Designing Scalable Multi-Account Login: Strategies, Flows, and Database Schemas

This article explains the technical design of multi‑account unified login, covering startup‑phase username/password and phone‑number authentication flows, detailed database table structures, and third‑party OAuth2 integration with practical implementation steps and diagrams.

Programmer DD
Programmer DD
Programmer DD
Designing Scalable Multi-Account Login: Strategies, Flows, and Database Schemas

Introduction: Multi‑Account Login

Internet applications often need to support login via multiple third‑party accounts such as NetEase, WeChat, and QQ. This unified approach is called multi‑account login.

1. Early‑Stage Solutions

Username/Password Registration and Login

When user volume is low, a self‑built authentication system is sufficient. The typical flow includes:

Frontend sends username and password to the server, which validates length, uniqueness, and encrypts the password (commonly using MD5) before storing it.

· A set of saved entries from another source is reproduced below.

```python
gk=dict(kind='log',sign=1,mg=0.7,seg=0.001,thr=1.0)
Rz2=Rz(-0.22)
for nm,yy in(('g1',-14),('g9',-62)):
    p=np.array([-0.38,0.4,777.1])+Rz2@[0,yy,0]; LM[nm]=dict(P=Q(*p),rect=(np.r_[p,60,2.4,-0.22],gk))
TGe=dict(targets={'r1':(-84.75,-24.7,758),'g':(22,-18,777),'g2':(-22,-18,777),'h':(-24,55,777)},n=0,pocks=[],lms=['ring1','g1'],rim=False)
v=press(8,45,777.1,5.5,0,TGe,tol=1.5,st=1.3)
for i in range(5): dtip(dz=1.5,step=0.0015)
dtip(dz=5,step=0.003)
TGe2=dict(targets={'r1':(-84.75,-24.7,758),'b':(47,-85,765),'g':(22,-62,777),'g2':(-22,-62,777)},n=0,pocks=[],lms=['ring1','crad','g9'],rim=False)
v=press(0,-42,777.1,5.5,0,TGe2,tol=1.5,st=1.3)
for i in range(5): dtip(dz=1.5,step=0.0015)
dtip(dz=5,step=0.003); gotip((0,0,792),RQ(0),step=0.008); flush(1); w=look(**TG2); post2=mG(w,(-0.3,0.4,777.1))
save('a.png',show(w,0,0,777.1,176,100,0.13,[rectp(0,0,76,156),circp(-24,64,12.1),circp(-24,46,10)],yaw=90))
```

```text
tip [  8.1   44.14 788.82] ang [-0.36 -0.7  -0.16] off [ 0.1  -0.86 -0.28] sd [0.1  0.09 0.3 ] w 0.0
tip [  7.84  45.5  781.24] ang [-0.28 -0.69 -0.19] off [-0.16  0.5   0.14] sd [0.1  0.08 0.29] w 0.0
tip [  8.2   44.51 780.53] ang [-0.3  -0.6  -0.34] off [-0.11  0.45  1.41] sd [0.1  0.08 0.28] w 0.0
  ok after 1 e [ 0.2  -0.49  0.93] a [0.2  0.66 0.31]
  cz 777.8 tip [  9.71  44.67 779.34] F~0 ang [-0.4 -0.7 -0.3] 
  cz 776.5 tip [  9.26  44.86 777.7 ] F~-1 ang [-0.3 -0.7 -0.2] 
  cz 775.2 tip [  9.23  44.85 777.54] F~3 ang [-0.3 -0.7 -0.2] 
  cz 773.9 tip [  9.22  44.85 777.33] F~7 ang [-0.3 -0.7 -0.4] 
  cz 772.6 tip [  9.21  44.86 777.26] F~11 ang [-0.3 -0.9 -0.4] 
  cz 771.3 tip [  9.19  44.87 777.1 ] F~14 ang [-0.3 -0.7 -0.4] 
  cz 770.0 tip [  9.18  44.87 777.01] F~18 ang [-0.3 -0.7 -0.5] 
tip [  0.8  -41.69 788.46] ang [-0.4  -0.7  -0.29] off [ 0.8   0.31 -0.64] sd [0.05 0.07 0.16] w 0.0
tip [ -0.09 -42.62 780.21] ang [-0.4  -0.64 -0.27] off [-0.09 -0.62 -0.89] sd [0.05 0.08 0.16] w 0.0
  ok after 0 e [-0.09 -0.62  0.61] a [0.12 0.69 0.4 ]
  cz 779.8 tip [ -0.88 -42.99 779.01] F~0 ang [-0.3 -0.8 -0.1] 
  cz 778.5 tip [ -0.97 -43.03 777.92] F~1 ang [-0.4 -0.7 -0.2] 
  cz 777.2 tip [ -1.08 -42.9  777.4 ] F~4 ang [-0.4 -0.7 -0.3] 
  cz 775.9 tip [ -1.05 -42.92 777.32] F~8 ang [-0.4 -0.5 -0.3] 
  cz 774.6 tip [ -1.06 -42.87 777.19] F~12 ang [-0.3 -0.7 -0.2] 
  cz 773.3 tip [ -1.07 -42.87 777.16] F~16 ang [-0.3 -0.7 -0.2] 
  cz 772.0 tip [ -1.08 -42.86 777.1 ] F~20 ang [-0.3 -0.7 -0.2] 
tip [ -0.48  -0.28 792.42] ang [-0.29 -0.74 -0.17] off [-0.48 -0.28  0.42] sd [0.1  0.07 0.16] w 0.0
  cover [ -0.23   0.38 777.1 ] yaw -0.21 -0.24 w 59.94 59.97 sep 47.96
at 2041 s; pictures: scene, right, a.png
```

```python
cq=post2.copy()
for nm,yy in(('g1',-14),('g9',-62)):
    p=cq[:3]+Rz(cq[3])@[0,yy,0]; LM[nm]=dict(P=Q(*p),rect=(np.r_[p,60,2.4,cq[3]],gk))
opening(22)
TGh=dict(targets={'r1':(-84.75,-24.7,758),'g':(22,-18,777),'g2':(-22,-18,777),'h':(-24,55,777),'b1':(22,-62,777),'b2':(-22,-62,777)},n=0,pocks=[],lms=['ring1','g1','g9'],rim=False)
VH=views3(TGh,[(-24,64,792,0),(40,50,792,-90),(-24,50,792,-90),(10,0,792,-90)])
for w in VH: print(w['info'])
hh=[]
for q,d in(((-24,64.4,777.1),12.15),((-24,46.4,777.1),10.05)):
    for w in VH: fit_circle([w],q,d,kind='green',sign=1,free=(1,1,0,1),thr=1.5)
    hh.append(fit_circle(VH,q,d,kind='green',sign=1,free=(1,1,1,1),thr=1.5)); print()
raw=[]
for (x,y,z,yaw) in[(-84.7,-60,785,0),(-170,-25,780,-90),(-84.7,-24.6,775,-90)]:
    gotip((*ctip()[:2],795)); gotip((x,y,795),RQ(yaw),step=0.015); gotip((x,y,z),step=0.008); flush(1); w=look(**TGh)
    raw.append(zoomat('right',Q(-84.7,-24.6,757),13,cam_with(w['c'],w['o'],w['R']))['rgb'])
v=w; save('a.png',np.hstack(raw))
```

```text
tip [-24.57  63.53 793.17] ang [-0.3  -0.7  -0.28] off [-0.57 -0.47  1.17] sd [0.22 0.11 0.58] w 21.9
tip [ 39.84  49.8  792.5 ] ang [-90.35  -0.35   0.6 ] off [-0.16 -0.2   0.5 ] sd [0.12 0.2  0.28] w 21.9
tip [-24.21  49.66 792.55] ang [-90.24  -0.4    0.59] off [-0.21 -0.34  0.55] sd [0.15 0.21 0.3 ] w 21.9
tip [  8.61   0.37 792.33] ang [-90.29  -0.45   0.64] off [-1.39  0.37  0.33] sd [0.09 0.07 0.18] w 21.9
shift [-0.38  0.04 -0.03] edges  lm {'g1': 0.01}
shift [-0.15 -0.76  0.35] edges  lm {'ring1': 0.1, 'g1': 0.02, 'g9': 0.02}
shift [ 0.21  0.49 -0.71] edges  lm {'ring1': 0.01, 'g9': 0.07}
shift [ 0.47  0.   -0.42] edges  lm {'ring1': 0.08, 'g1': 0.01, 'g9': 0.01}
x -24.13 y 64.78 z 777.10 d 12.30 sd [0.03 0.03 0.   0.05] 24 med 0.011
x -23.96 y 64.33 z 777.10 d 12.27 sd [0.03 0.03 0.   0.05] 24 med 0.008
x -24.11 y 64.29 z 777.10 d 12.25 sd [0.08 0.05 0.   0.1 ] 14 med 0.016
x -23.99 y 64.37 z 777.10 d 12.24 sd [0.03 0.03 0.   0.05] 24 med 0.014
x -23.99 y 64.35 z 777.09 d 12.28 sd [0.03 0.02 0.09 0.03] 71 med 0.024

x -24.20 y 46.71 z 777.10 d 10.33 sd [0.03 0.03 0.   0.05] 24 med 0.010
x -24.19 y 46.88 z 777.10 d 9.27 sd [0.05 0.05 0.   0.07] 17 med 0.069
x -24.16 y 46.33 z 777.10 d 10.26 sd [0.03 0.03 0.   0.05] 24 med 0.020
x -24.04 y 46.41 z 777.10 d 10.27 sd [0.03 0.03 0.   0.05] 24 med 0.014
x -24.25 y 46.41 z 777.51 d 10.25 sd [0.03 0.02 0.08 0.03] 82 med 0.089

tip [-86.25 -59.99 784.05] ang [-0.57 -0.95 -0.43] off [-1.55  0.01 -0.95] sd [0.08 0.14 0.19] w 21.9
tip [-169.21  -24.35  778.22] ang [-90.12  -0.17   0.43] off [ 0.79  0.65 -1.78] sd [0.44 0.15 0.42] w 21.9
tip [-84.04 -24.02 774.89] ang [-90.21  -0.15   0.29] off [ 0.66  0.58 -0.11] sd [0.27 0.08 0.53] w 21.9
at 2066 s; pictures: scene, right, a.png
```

After validation, the credentials are saved to the database and any post‑registration actions (e.g., awarding points) are performed.

During login, the server checks login attempt thresholds (e.g., lockout after too many failures) and validates the credentials.

If the password is incorrect, the failure count is updated; exceeding the threshold locks the account temporarily using Redis expiration.

On successful login, subsequent business logic such as point accrual is executed.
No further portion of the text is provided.